Anyone know why there was no fire suppression system in the roof area?
As far as I understand it, for safety reasons, there was no electricity in the "forest" (the nickname of the wooden structure that held the roof)
As to why the roof collapsed as it did and not the scaffolding, the roof was made of lead (210 tons? quoting from memory). Melting points, melting points, a bit more than 320C vs around 1500C.
As I said earlier, in those cases, apparently, the policy is to work from the inside, for a bunch of reasons, including additional damage caused by water, and also that you don't want to push the fire back inside: that can both increase damage and cause massive bursts and fire expansions because of the typical airflow in those churches.
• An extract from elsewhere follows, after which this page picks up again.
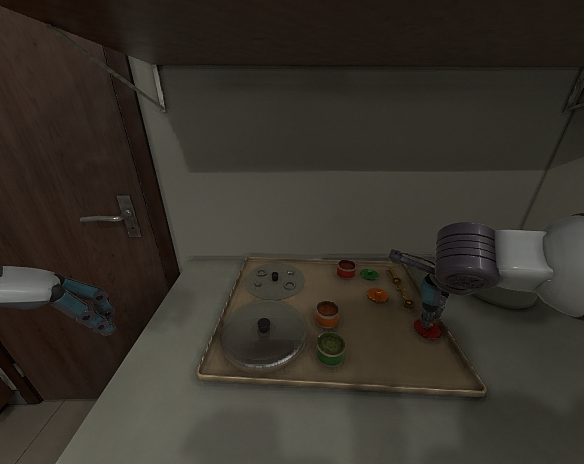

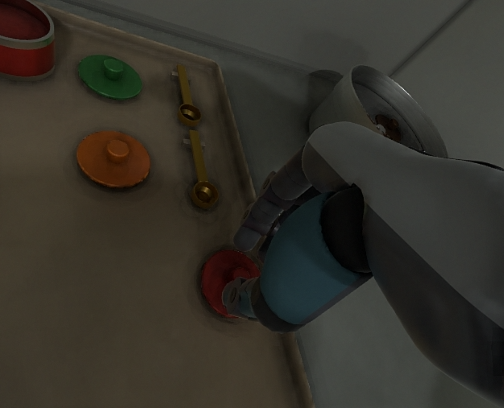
The airdrop issue has already been covered, the last thing you want in those cases is too hit a critical pillar or face of the building. One other thing is that the water dropping planes are mostly based in Southern France, where forest fires are more frequent. They would have taken several hours to reach the cathedral and did not have enough time to reach Paris, plus no convenient place to fill their tanks. Finally, with fire-fighters inside, it is probably not a good idea to drop 4 tons of water on their heads.
I did find a link to PDF documents by the company that cited its renovation work on the cathedral as a reference. Unfortunately (and unsurprisingly I'd say) those links are dead.